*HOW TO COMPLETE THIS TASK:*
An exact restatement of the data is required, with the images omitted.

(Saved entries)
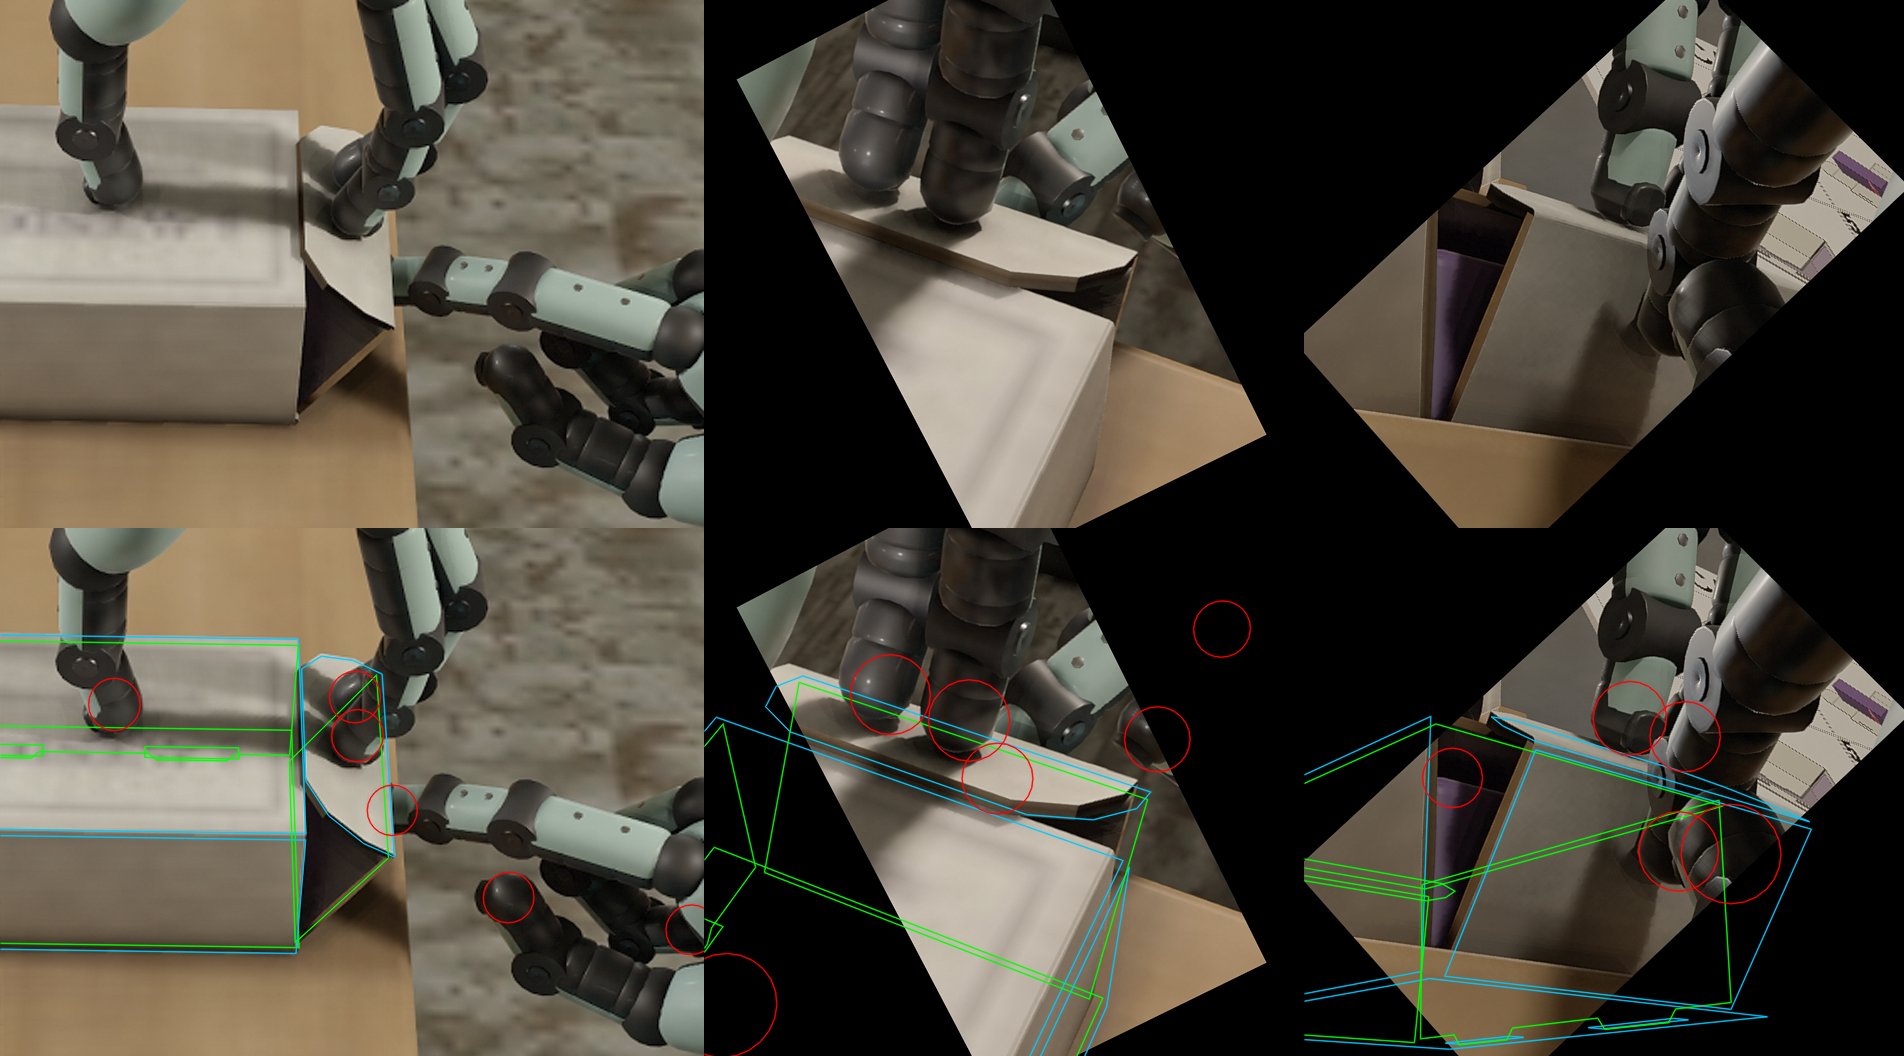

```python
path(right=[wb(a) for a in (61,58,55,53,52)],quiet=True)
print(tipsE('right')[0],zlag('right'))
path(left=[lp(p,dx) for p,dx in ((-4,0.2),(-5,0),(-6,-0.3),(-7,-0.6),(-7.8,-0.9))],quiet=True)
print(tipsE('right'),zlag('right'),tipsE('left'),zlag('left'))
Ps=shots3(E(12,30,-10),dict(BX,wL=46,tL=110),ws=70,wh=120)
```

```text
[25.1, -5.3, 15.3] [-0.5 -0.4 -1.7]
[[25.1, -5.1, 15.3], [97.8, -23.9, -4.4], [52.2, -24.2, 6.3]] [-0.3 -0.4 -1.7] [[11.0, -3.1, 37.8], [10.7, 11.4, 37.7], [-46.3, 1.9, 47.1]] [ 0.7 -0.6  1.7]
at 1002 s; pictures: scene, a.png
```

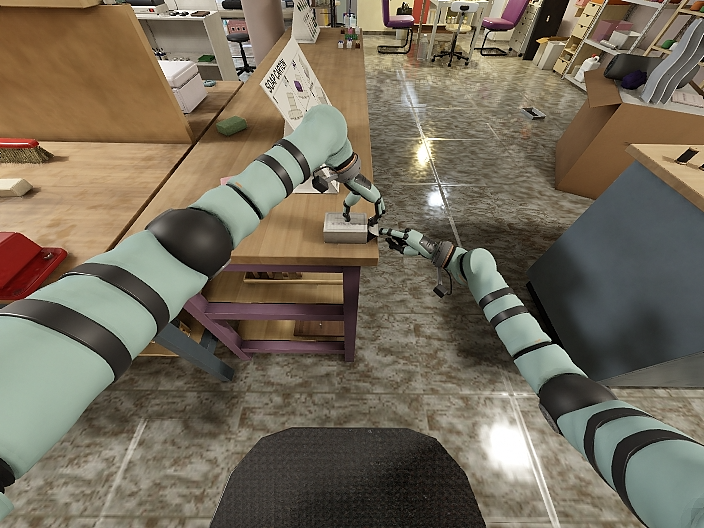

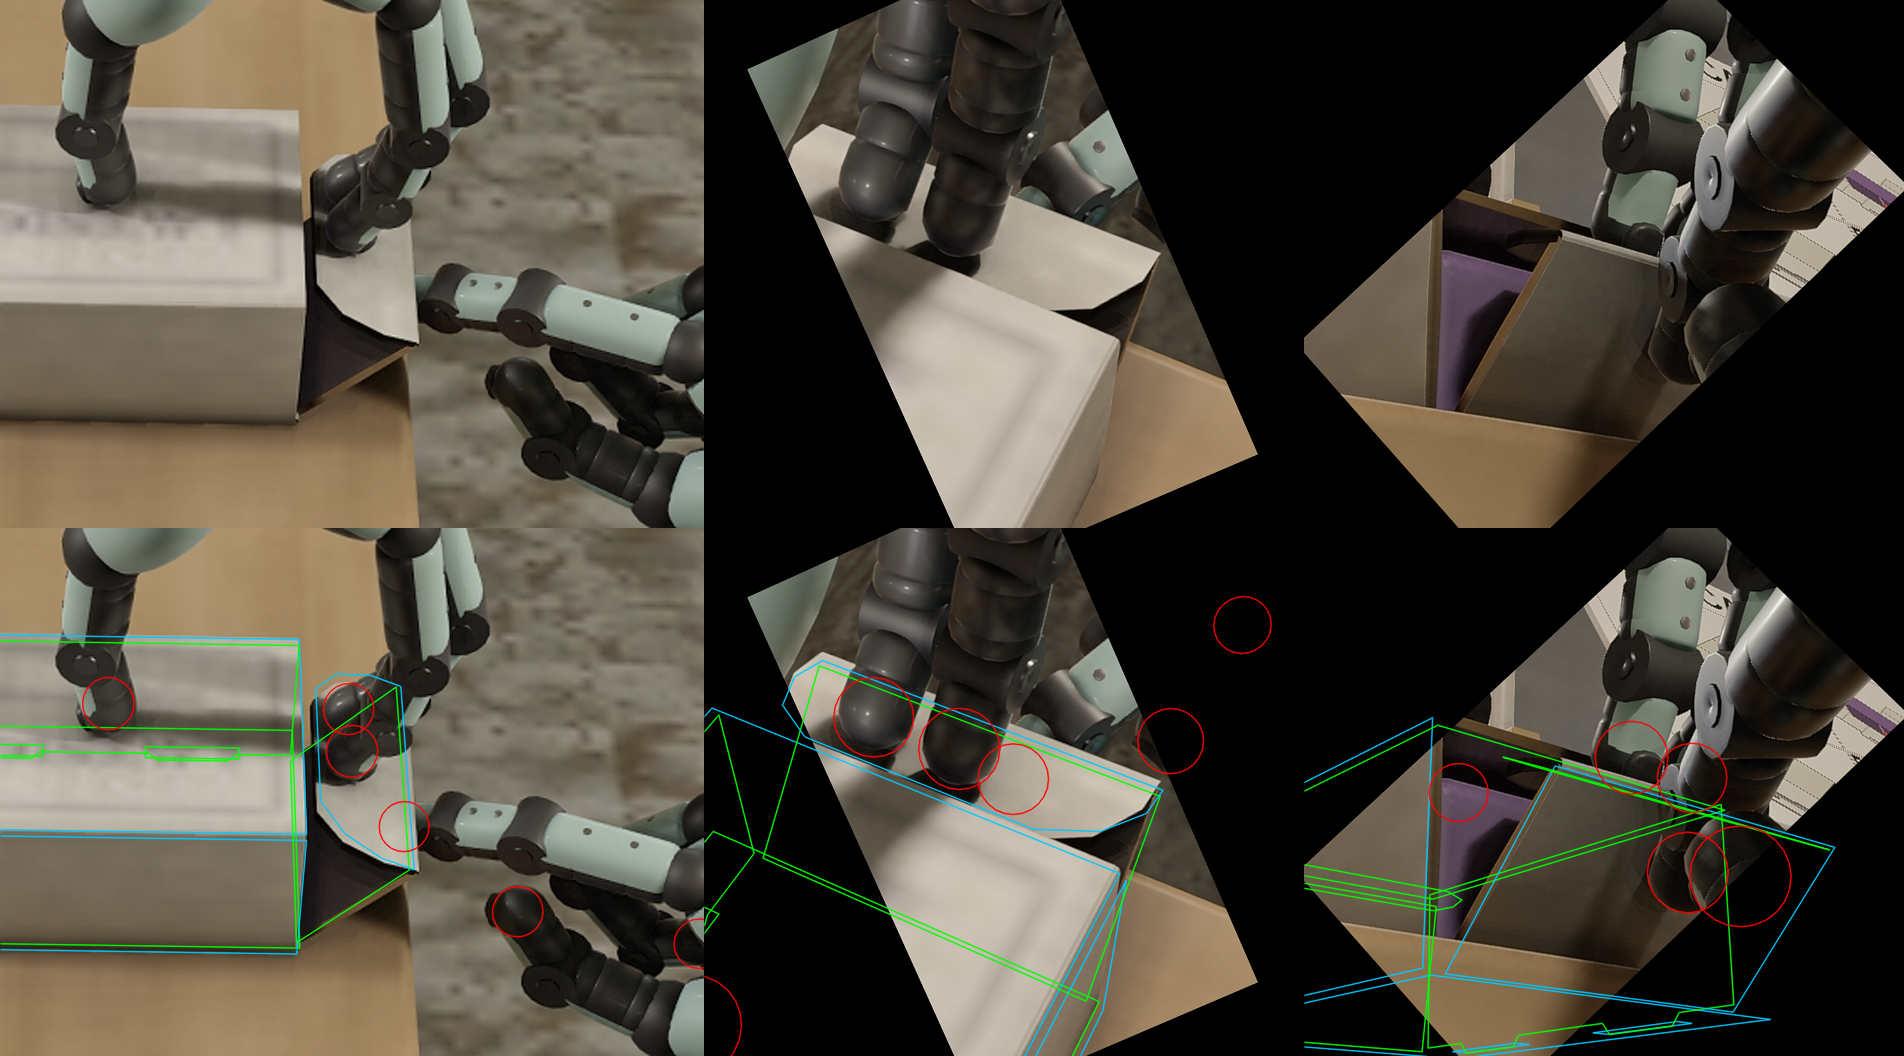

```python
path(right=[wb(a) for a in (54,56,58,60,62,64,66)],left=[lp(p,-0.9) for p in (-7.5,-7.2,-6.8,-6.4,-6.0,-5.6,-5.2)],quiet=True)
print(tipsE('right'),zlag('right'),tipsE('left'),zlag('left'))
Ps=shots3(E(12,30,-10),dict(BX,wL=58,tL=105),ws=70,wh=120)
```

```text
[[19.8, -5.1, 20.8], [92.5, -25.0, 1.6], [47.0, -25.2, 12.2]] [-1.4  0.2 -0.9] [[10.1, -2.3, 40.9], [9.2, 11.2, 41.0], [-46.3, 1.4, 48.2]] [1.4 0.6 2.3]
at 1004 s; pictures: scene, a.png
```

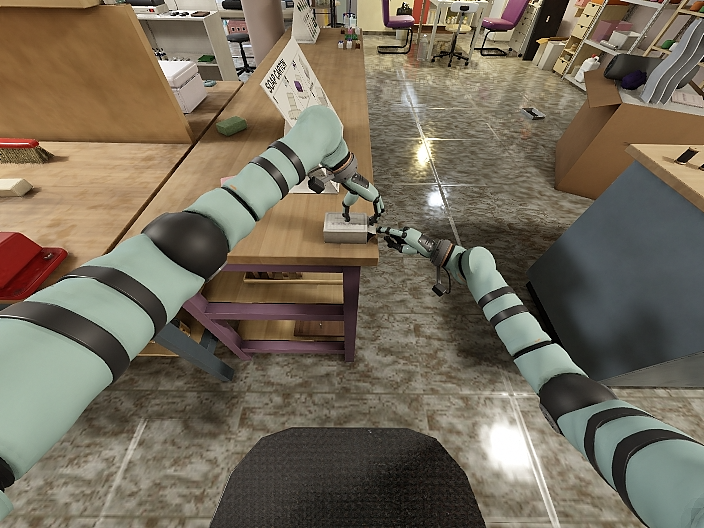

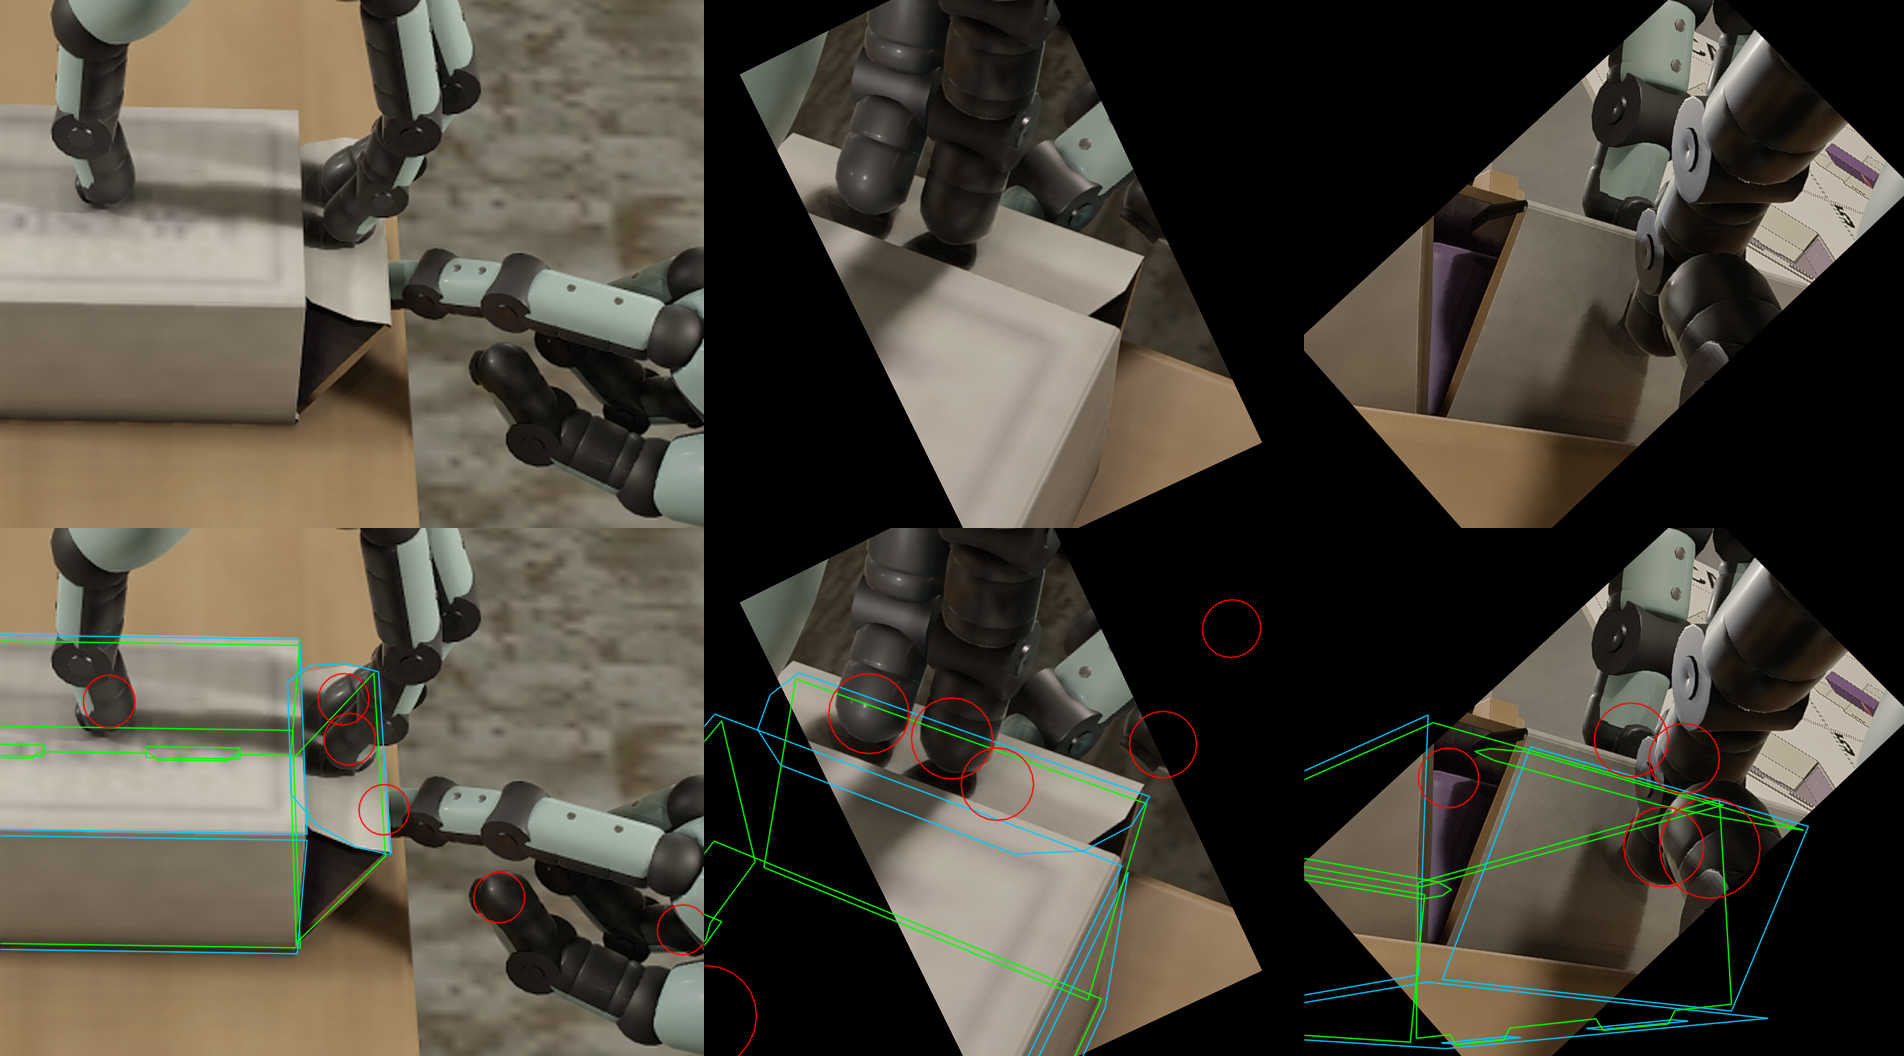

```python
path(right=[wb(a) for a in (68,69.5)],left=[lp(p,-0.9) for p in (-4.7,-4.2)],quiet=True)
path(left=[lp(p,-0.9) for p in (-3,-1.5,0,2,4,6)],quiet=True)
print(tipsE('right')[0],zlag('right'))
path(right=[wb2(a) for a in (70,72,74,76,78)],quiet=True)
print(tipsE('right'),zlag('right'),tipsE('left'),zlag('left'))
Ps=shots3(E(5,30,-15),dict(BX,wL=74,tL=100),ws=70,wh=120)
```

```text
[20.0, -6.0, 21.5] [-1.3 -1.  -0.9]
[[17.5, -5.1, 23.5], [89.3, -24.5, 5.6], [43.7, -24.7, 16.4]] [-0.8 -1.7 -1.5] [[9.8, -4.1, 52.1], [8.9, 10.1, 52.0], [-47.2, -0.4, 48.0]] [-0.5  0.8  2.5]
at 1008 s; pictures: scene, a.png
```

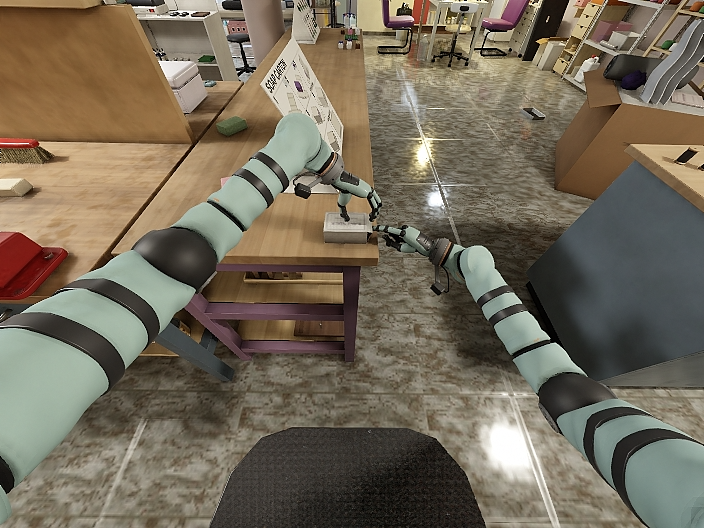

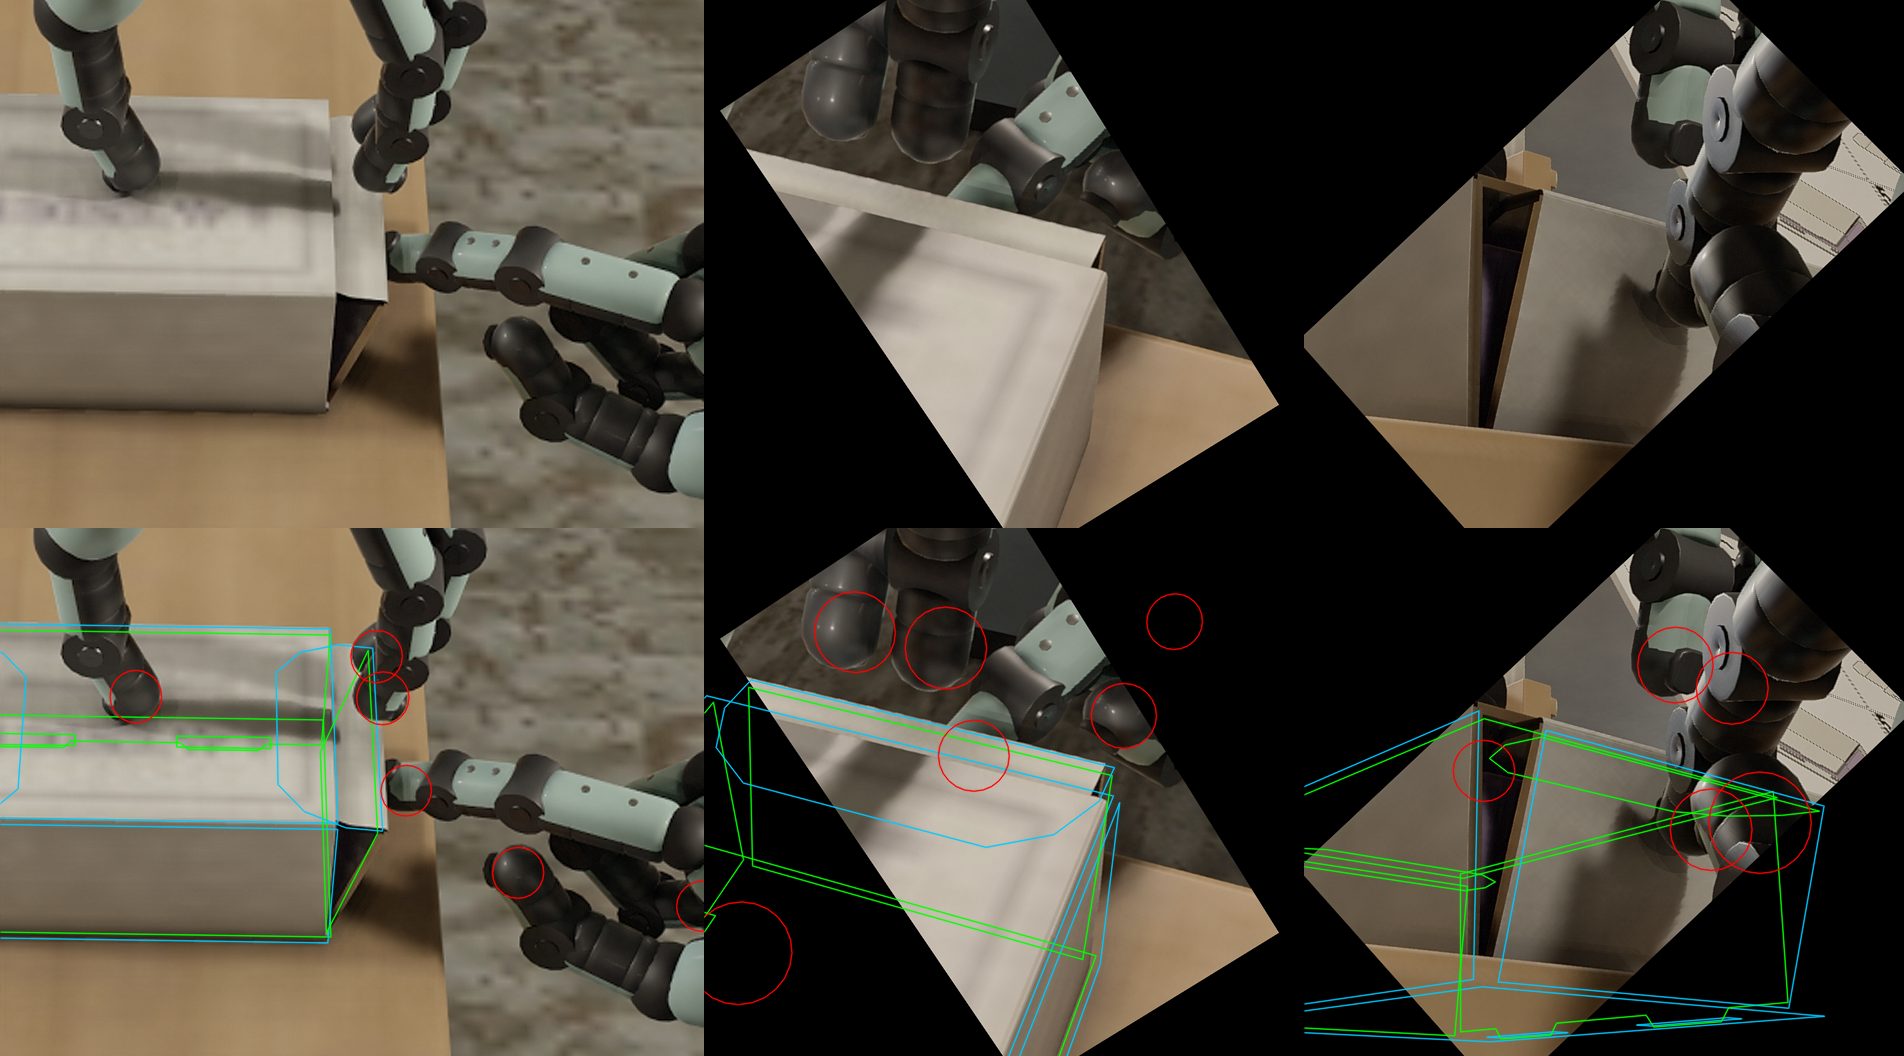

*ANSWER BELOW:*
```python
path(right=[wb(a) for a in (61,58,55,53,52)],quiet=True)
print(tipsE('right')[0],zlag('right'))
path(left=[lp(p,dx) for p,dx in ((-4,0.2),(-5,0),(-6,-0.3),(-7,-0.6),(-7.8,-0.9))],quiet=True)
print(tipsE('right'),zlag('right'),tipsE('left'),zlag('left'))
Ps=shots3(E(12,30,-10),dict(BX,wL=46,tL=110),ws=70,wh=120)
```

```text
[25.1, -5.3, 15.3] [-0.5 -0.4 -1.7]
[[25.1, -5.1, 15.3], [97.8, -23.9, -4.4], [52.2, -24.2, 6.3]] [-0.3 -0.4 -1.7] [[11.0, -3.1, 37.8], [10.7, 11.4, 37.7], [-46.3, 1.9, 47.1]] [ 0.7 -0.6  1.7]
at 1002 s; pictures: scene, a.png
```



```python
path(right=[wb(a) for a in (54,56,58,60,62,64,66)],left=[lp(p,-0.9) for p in (-7.5,-7.2,-6.8,-6.4,-6.0,-5.6,-5.2)],quiet=True)
print(tipsE('right'),zlag('right'),tipsE('left'),zlag('left'))
Ps=shots3(E(12,30,-10),dict(BX,wL=58,tL=105),ws=70,wh=120)
```

```text
[[19.8, -5.1, 20.8], [92.5, -25.0, 1.6], [47.0, -25.2, 12.2]] [-1.4  0.2 -0.9] [[10.1, -2.3, 40.9], [9.2, 11.2, 41.0], [-46.3, 1.4, 48.2]] [1.4 0.6 2.3]
at 1004 s; pictures: scene, a.png
```



```python
path(right=[wb(a) for a in (68,69.5)],left=[lp(p,-0.9) for p in (-4.7,-4.2)],quiet=True)
path(left=[lp(p,-0.9) for p in (-3,-1.5,0,2,4,6)],quiet=True)
print(tipsE('right')[0],zlag('right'))
path(right=[wb2(a) for a in (70,72,74,76,78)],quiet=True)
print(tipsE('right'),zlag('right'),tipsE('left'),zlag('left'))
Ps=shots3(E(5,30,-15),dict(BX,wL=74,tL=100),ws=70,wh=120)
```

```text
[20.0, -6.0, 21.5] [-1.3 -1.  -0.9]
[[17.5, -5.1, 23.5], [89.3, -24.5, 5.6], [43.7, -24.7, 16.4]] [-0.8 -1.7 -1.5] [[9.8, -4.1, 52.1], [8.9, 10.1, 52.0], [-47.2, -0.4, 48.0]] [-0.5  0.8  2.5]
at 1008 s; pictures: scene, a.png
```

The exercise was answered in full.